The question wasn’t even finished, but Charles Barkley chimed in with his reaction.
“That’s what’s happening with the Celtics,” he said. “That’s what’s happening with them.”
MORE: Brad Stevens says Celtics taking "too many shortcuts"
Indeed, Barkley had told me before about what went wrong with the Suns back in 1994, the year after Phoenix made an appearance in the NBA Finals. There were injuries. There was discontent with contracts. There was Richard Dumas’ drug issue. There were young players — Cedric Ceballos, for one — who wanted bigger roles.
Even as the Suns won 56 games, third-best in the West, Barkley knew there was something wrong, that the team wasn’t as together as it had been the previous season. Sure enough, the Suns were ousted from the playoffs in the second round, blowing a 2-0 lead to the eventual champion Rockets.
“When I first went to Phoenix,” Barkley told SN, “we got together and I said, ‘We’re going to go to the Finals, and we’re going to play the Bulls.’ I remember having that conversation. ‘We’re going to play the Bulls for the championship, and I think we’re going to win.’
“But I said, ‘This is what I need: Just play.

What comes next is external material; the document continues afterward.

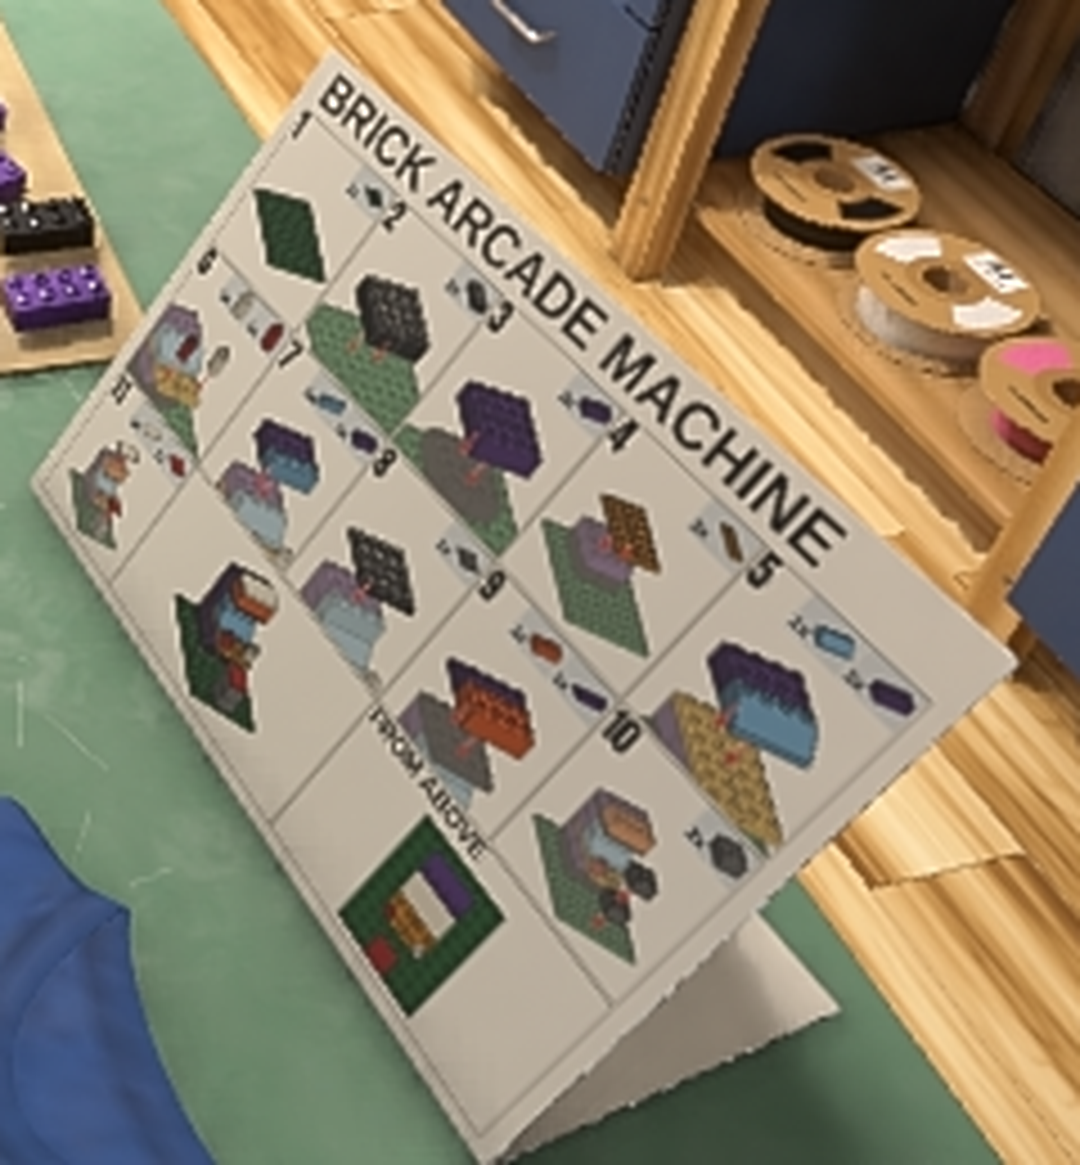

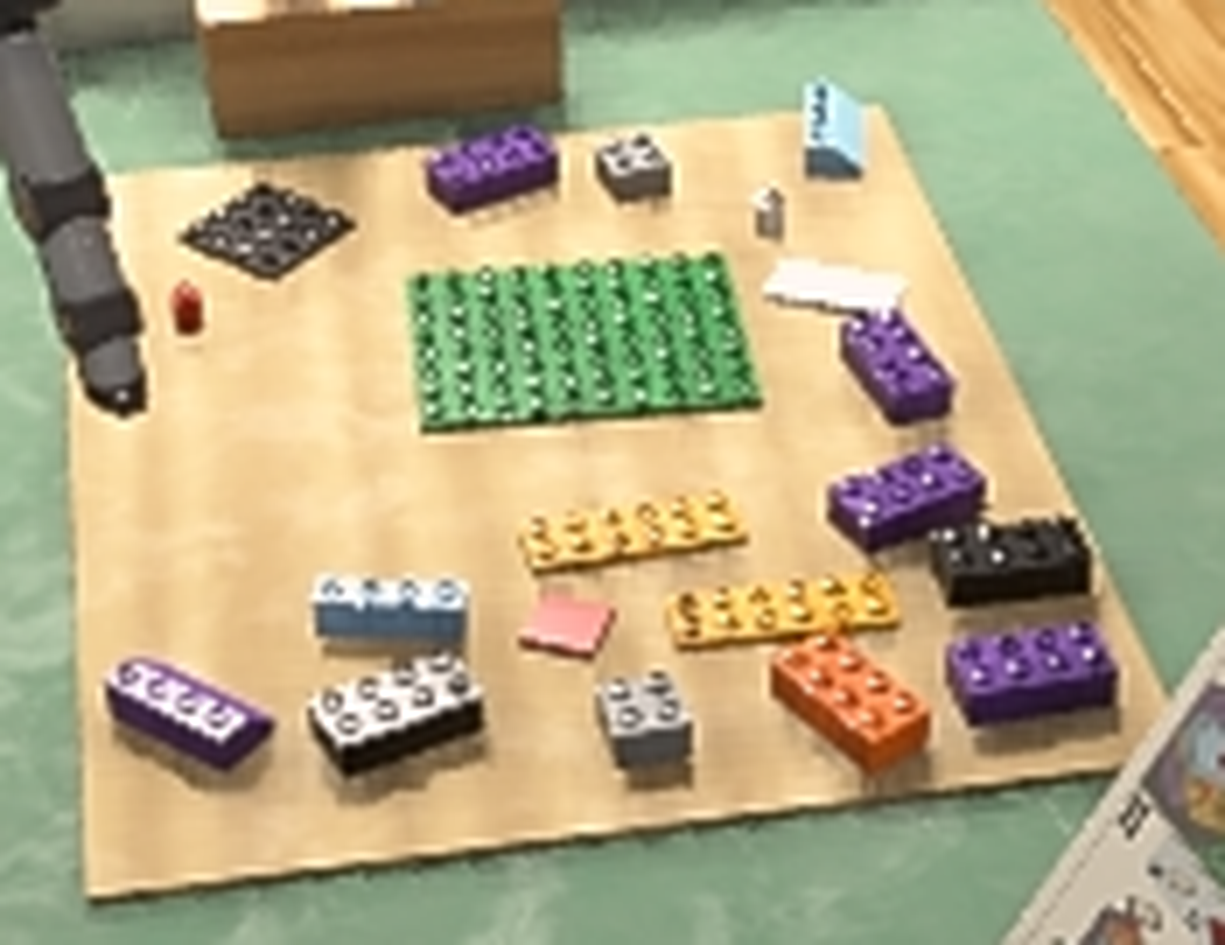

Don’t worry about playing time, don’t worry about who’s making the most money. Let’s just play.’”
In professional sports, though, it’s difficult to repeat that level of cohesion from season to season. Barkley noticed that over the course of the 1993-94 season, even as the Suns remained tops in the league in offensive efficiency (as they were in 1992-93), they slipped from ninth defensively to 16th.
“I remember the next year,” Barkley said, “guys started complaining about playing time, who made the most money, and that’s exactly what’s happening — I said that before the season now, so I’m not just saying that now — with the Celtics.”
The comparison is not perfect, of course, but Barkley’s experience with that year’s Suns does translate with what we’re seeing in Boston now, where the Celtics have lost four straight and sit in fifth place in the conference, three games behind the fourth-place Sixers and 10.5 games behind the conference-leading Bucks.
MORE: Celtics have made many changes but minimal progress
The Celtics have ample talent and entered the season as the favorites to win the East. This came after an impressive run to the brink of the Finals last year, when Boston was without stars Kyrie Irving and Gordon Hayward but still reached Game 7 of the conference finals.
Budding youngsters Jayson Tatum, Jaylen Brown and Terry Rozier (a restricted free agent this summer) helped lead the way last spring but have seen reduced roles this year. That’s been an ongoing source of tension.
“I said it is going to be interesting with this Celtics team,” Barkley said, “because Tatum and Brown got a chance to have the limelight. They’re going to want them to take a step back with Kyrie and Gordon back. I said that s— is not going to work. And it’s not working.
“And then, Rozier is like, ‘S—, I’m trying to get a deal. I’m not trying to be Kyrie’s backup.’ It’s just there now. I’ll be honest with you. I don’t know if they can come out of it.”
The hope in Boston is that the Celtics can put aside their struggles once the postseason comes, that the pressure of the playoffs will bring the team together and their superior talent level will win out. Don’t hold your breath on that, though, Barkley warns.
“To win a championship, you have to be all in,” Barkley said. “You can’t just show up for the playoffs and like, ‘OK guys, let’s turn it on.’ They’ve been too inconsistent all year. No, you can’t just show up when the playoffs start and say, ‘OK, let’s let everything be bygones.’ You’re going to have the same issues.
“Those kids still are going to want to be stars. Kyrie and Hayward are going to do their thing. Rozier is thinking like, ‘S—, I’m a free agent and I’m not even playing.’ It’s a lot of stuff going on there.”
A lot of stuff has kept this Celtics team from reaching its potential — much as a lot of stuff kept Phoenix from returning to the Finals 25 years ago.